Today, on the House floor, Rep. Ben Ray Luján debated his bill to formally authorize funding for existing National Environmental Research Parks (NERPs). National Environmental Research Parks are located at national laboratories across the U.S., including Los Alamos National Laboratory (LANL). The bill has bipartisan support, with cosponsors including Reps. Judy Biggert (R-IL), Gabrielle Giffords (D-AZ), Daniel Lipinski (D-IL), Brian Baird (D-WA), and Eddie Bernice Johnson (D-TX). At the conclusion of floor debate, a vote on final passage of the bill was ordered for later this week.
"I am pleased that the House is considering H.R. 2729, a bill that will formally authorize six National Environmental Research Parks at Department of Energy sites across the country, including one in my district at Los Alamos National Laboratory," said Rep. Luján. "Los Alamos National Laboratory includes a landscape of canyons, mesas, mountains, and the Rio Grande--providing a diverse range of ecosystems to explore. The Los Alamos Park conducts ongoing environmental studies on everything from contaminant transport to woodland productivity to long-term climate change effects on the land. These Parks have been a critical resource to the national and global environmental research community for decades, yet they have never had a clearly defined source of support in the Department before. This bill finally addresses this issue and provides important guidance for the Parks' research, development, education, and outreach activities."

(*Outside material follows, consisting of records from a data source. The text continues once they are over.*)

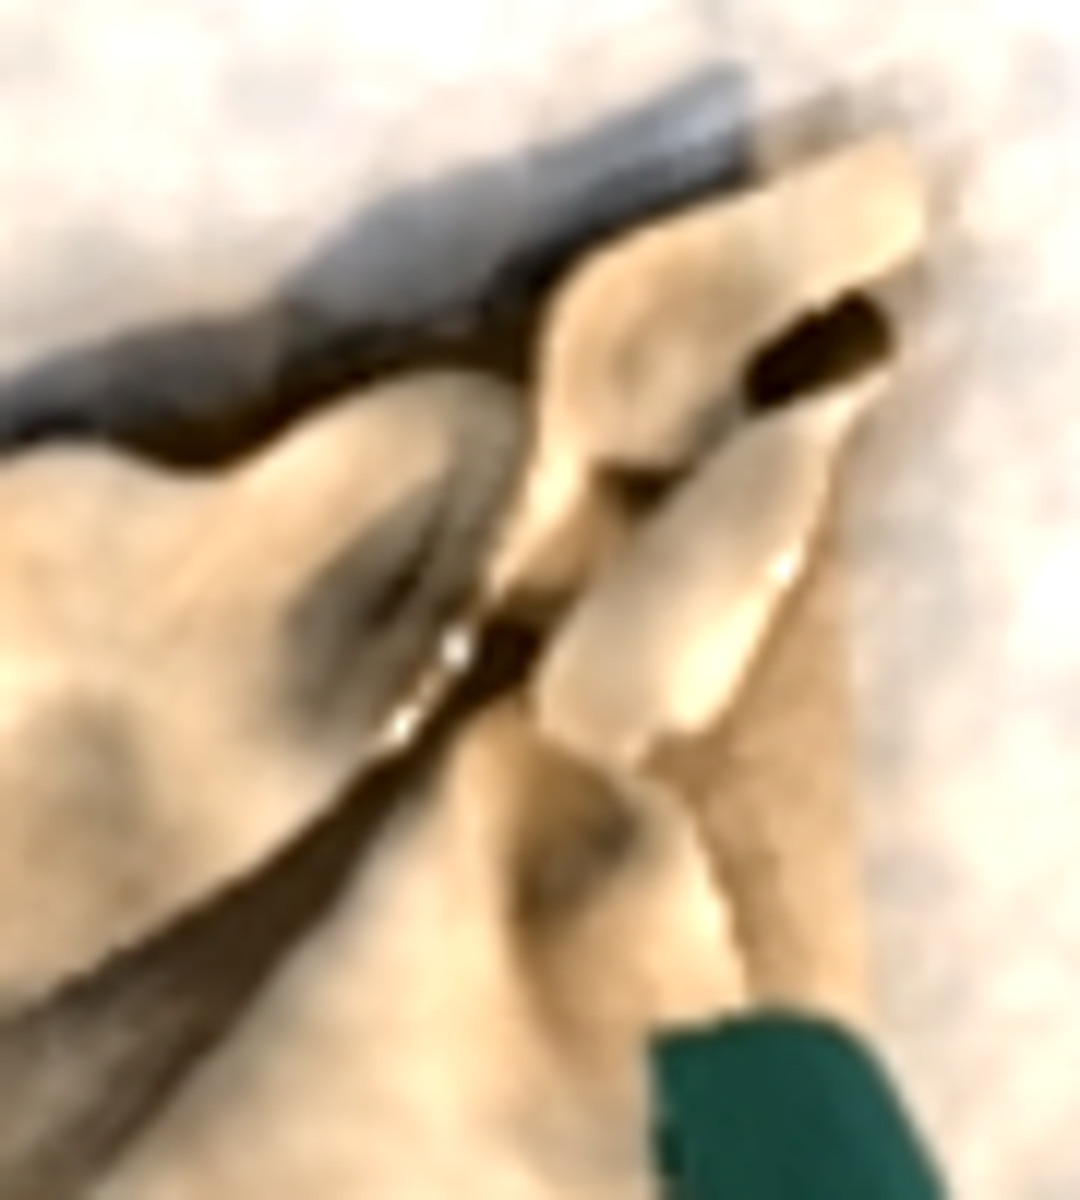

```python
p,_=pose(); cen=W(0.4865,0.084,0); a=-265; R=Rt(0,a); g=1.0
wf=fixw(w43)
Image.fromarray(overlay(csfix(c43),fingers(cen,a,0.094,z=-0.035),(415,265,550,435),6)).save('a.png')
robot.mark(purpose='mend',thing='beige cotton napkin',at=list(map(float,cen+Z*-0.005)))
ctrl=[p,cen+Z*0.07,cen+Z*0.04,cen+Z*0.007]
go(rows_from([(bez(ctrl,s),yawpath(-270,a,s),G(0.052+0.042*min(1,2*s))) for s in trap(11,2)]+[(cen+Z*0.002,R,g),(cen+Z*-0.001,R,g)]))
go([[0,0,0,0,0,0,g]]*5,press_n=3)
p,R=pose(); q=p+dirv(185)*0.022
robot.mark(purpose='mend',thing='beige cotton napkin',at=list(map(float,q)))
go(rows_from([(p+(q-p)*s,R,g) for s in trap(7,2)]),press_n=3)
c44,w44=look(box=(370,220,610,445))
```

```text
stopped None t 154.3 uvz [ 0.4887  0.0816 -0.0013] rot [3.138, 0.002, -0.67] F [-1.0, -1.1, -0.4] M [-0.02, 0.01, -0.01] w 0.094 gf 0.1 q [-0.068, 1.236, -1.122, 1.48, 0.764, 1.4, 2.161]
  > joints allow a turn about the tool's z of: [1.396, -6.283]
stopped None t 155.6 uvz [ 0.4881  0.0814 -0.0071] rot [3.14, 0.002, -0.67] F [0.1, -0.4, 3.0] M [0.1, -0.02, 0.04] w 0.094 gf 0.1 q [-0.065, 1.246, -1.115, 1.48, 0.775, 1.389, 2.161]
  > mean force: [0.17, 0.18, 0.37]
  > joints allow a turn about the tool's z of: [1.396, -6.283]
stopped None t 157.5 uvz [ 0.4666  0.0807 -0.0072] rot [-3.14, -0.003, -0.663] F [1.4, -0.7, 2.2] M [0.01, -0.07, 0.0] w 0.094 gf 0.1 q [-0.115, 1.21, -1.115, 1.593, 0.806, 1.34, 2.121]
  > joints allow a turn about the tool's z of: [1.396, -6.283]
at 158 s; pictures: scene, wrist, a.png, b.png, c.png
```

Rep. Luján wrote and introduced the legislation, which promotes environmental science programs at Los Alamos National Laboratory by authorizing funding for its NERP as well as for five other NERPs throughout the country. The research conducted at the NERPs, which have existed for decades, produces valuable data that can be used to fight climate change and clean up contaminated sites. With the new authorization and consistent funding, they can expand their research activities. Rep. Luján's legislation authorizes $5,000,000 for each NERP for each of the fiscal years 2010 through 2014.